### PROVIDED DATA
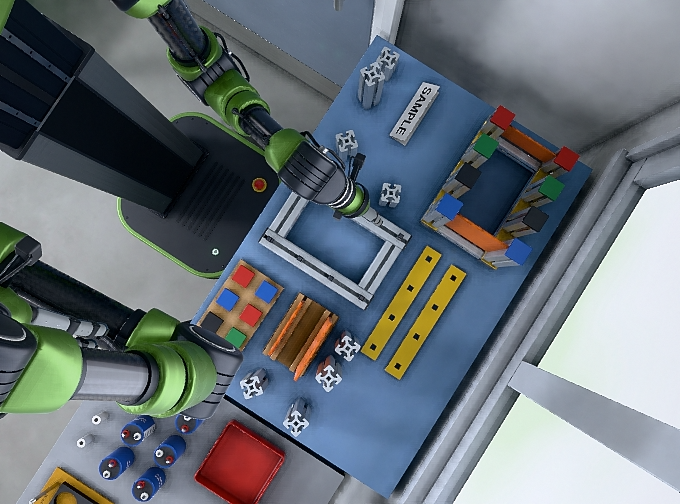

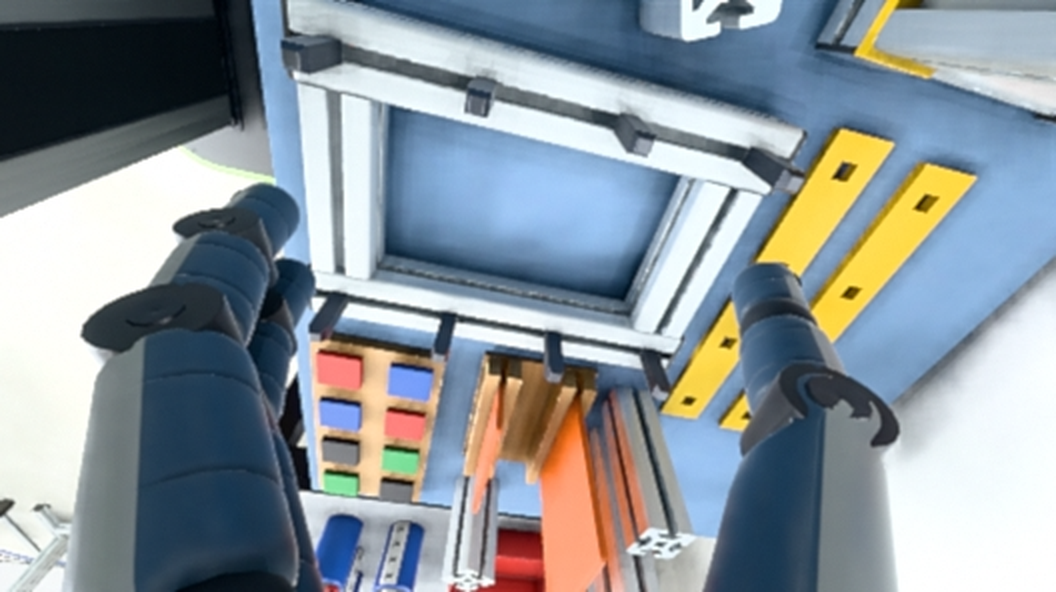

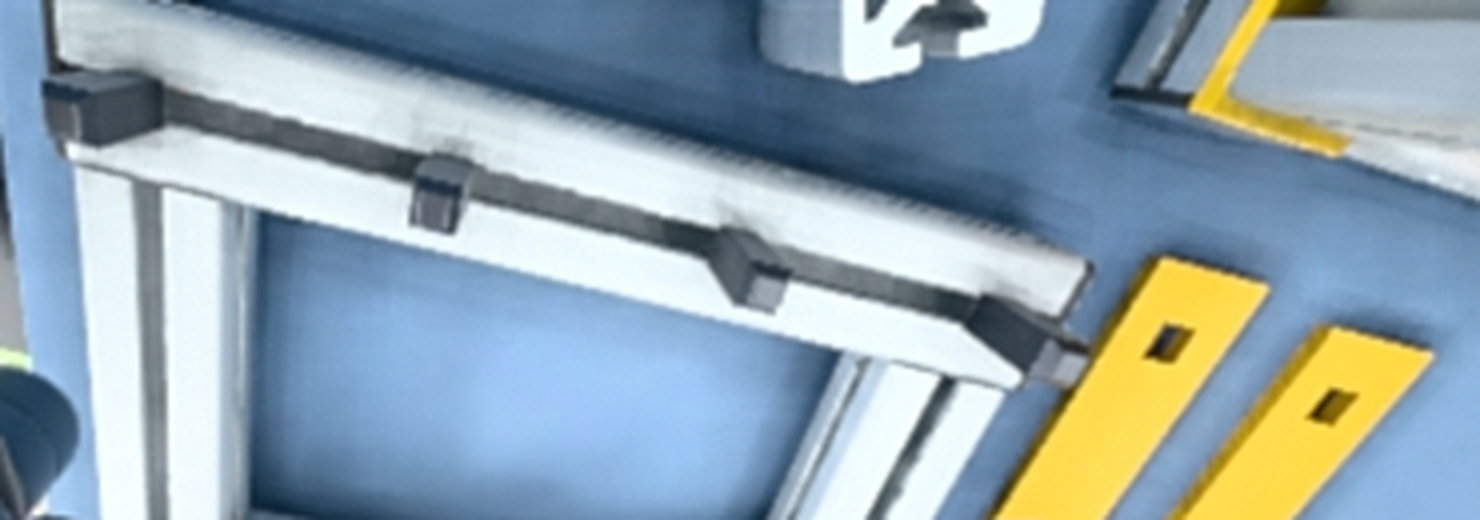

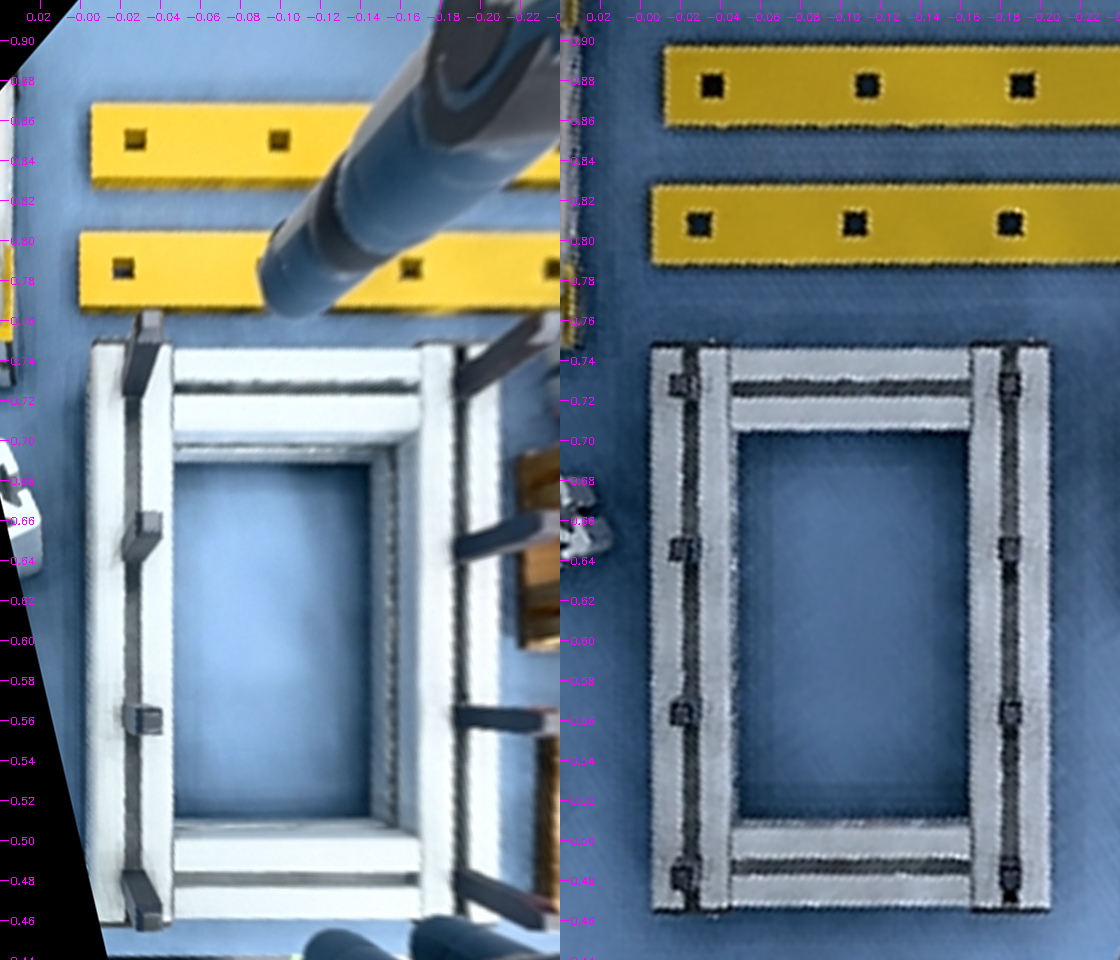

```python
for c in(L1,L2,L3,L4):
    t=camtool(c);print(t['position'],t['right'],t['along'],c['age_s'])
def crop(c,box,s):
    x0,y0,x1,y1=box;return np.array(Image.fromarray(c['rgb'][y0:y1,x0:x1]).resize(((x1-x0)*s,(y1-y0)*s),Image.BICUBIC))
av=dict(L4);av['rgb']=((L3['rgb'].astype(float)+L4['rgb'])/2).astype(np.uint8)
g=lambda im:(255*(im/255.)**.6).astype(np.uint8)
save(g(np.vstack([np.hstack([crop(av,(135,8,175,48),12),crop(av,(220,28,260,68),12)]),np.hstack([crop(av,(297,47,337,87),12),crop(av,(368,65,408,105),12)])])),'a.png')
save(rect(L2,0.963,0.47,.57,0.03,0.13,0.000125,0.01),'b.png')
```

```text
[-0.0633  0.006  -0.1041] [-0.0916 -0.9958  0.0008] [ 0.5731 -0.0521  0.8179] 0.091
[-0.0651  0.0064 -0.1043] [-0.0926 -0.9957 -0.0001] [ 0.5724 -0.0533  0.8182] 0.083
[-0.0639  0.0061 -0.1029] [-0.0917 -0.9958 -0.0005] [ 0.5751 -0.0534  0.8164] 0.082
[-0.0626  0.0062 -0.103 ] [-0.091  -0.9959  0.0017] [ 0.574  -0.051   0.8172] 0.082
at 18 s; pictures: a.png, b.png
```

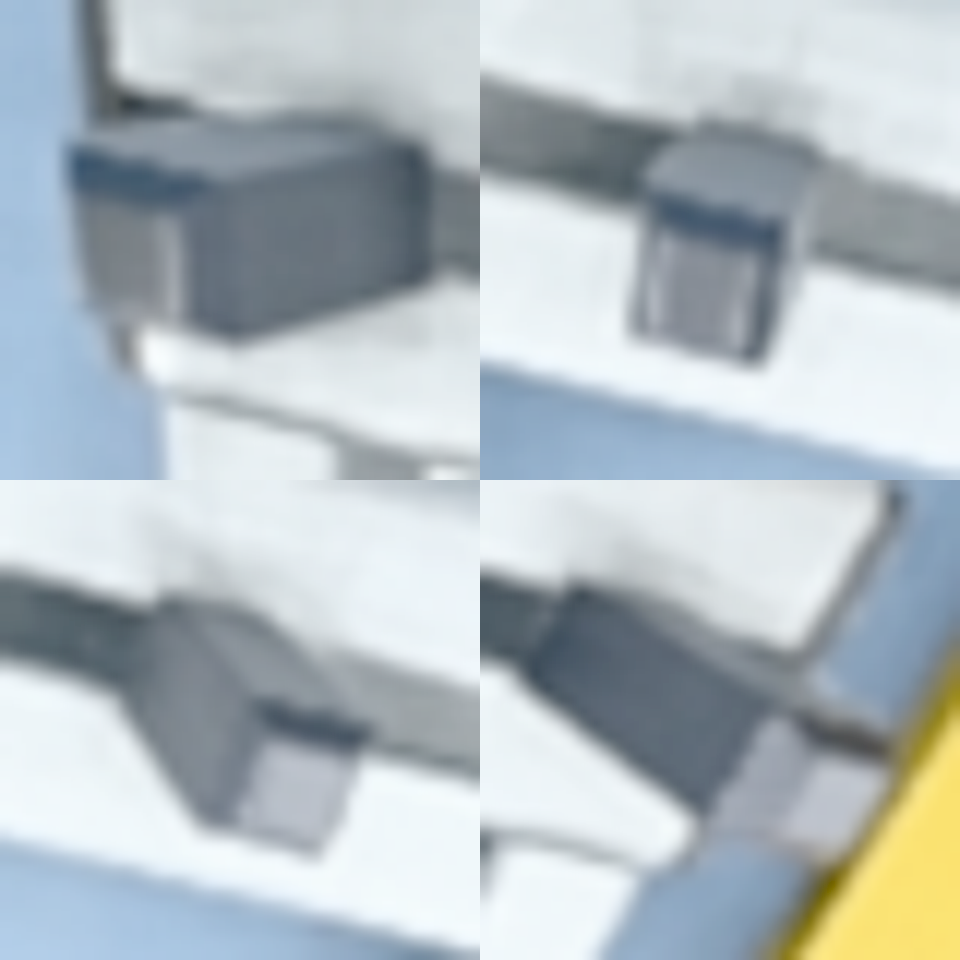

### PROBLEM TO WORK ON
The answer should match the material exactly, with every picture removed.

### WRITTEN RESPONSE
```python
for c in(L1,L2,L3,L4):
    t=camtool(c);print(t['position'],t['right'],t['along'],c['age_s'])
def crop(c,box,s):
    x0,y0,x1,y1=box;return np.array(Image.fromarray(c['rgb'][y0:y1,x0:x1]).resize(((x1-x0)*s,(y1-y0)*s),Image.BICUBIC))
av=dict(L4);av['rgb']=((L3['rgb'].astype(float)+L4['rgb'])/2).astype(np.uint8)
g=lambda im:(255*(im/255.)**.6).astype(np.uint8)
save(g(np.vstack([np.hstack([crop(av,(135,8,175,48),12),crop(av,(220,28,260,68),12)]),np.hstack([crop(av,(297,47,337,87),12),crop(av,(368,65,408,105),12)])])),'a.png')
save(rect(L2,0.963,0.47,.57,0.03,0.13,0.000125,0.01),'b.png')
```

```text
[-0.0633  0.006  -0.1041] [-0.0916 -0.9958  0.0008] [ 0.5731 -0.0521  0.8179] 0.091
[-0.0651  0.0064 -0.1043] [-0.0926 -0.9957 -0.0001] [ 0.5724 -0.0533  0.8182] 0.083
[-0.0639  0.0061 -0.1029] [-0.0917 -0.9958 -0.0005] [ 0.5751 -0.0534  0.8164] 0.082
[-0.0626  0.0062 -0.103 ] [-0.091  -0.9959  0.0017] [ 0.574  -0.051   0.8172] 0.082
at 18 s; pictures: a.png, b.png
```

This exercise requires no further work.